How to test accuracy on test data when test data does not have the output?

machine_learning

#1

Hi everyone,

I have followed this great tutorial and don’t understand how the author concludes to the prediction accuracies on test data - since the test data doesnt have the outcome?

I do understand the average accuracy calculated on cross-validated folds within the test data since this has the outcome - but not the next step. Can anyone explain this to me?

Many thanks in advance!


#2

Hi @sarahaliciaboe,

I dont know what is u r intention clearly, but as per my understanding i am giving the ans below ,

Generally accuracy was checked on train data as well as test data(unseen data u may say because u r model is purely training on train data only, so model is know the patterns inside of the train data).
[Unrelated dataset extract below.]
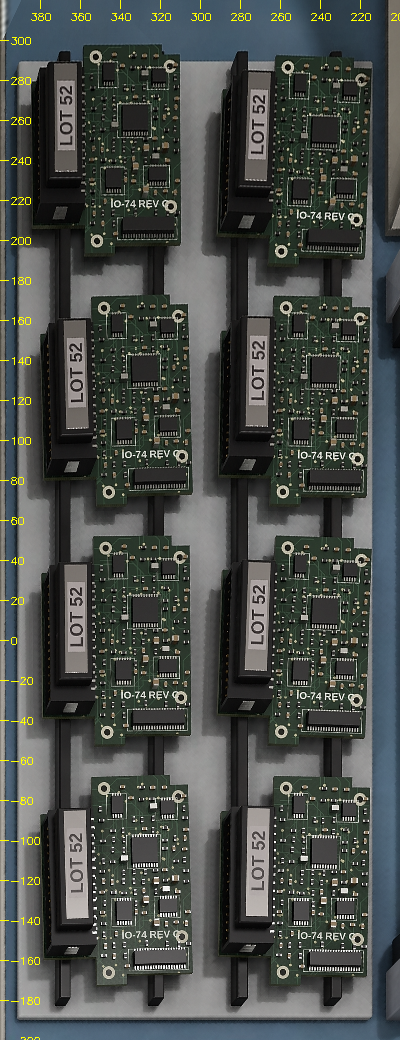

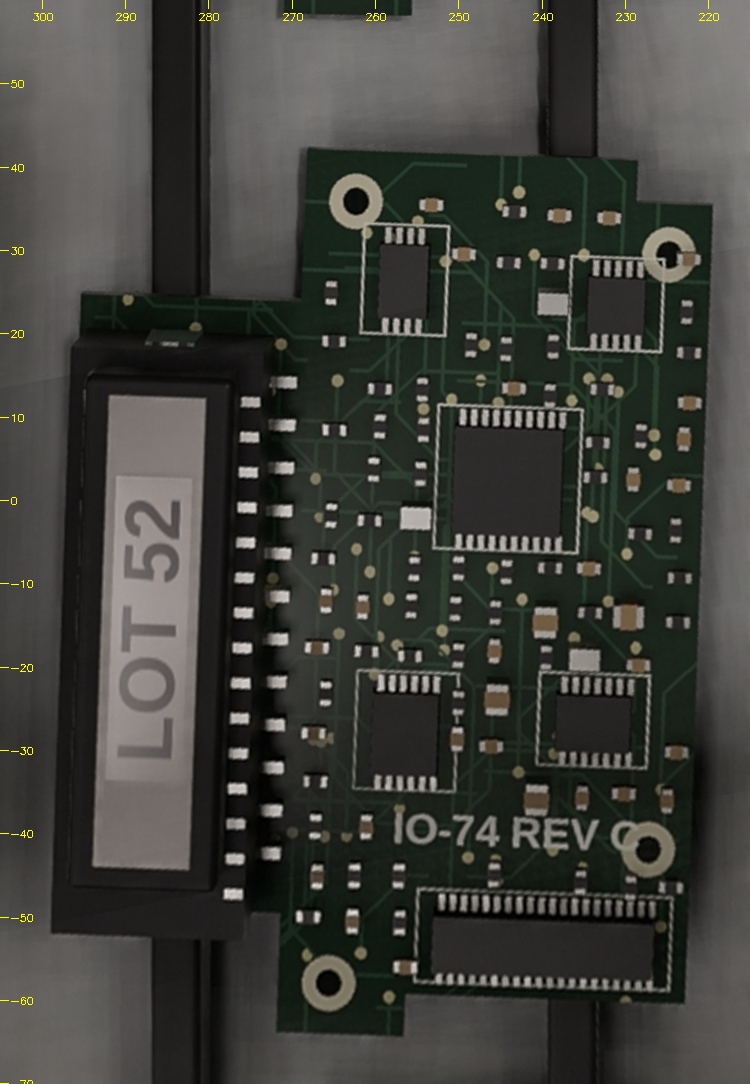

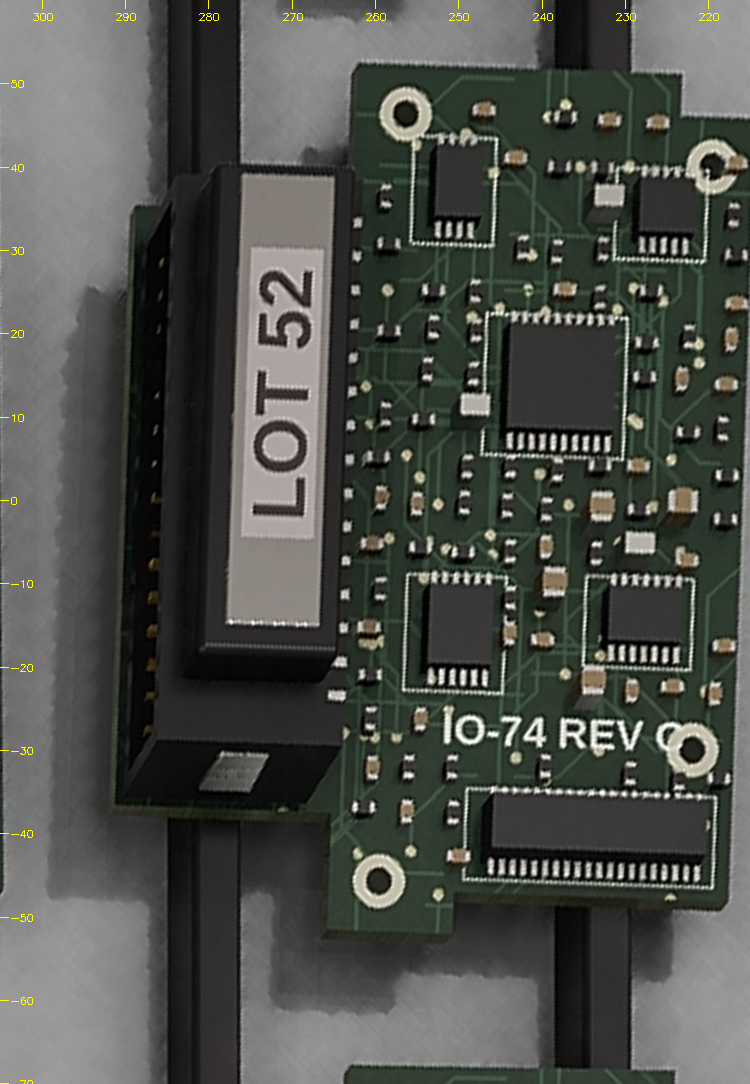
After building the model , its performance was checked on test data like how many correct events/non correct events (for classification model) was made as per the original data set. Based on the original and predicted scores u r model performance is calculated. try to search confustion matrix for the classification model…so u may have some more information also.


#3

Hi @saisaranv,

thanks for your clarification. I thought that we did not know the true outcome in the test data therefore I was confused how you could estimate the prediction accuracy on that set. But as far as I understand you correctly, we do know the true outcome within the test data, it is just not within the file you downloaded beforehand, but when you submit your file to this platform, right?

Many thanks and best,
Sarah


#4

test data set is not the seperate data set…in ML u have to divide the total data (old data or transaction data) to train data and test data…means test data set is not the another separate file.
ex:
say flipkart and one famous bank wants to integrate with flipkart to introduce EMI facility to bought products.
flipkart will design the model with help of 2 years of data and build the models based on these. so data is divided in to train data and test data (0.80,0.20) ratios . A model is build on trained data and it is tested on data set with original vs and predicted values. so that will tune the model to perform more accurate.
Now the upcoming data will be flown in designed model and will check the present customers status. so flipkart will estimate the customer purchased/new purchased and will take the actions based on situation.

hope got this point and if not also surely post in comments where u have been stuck.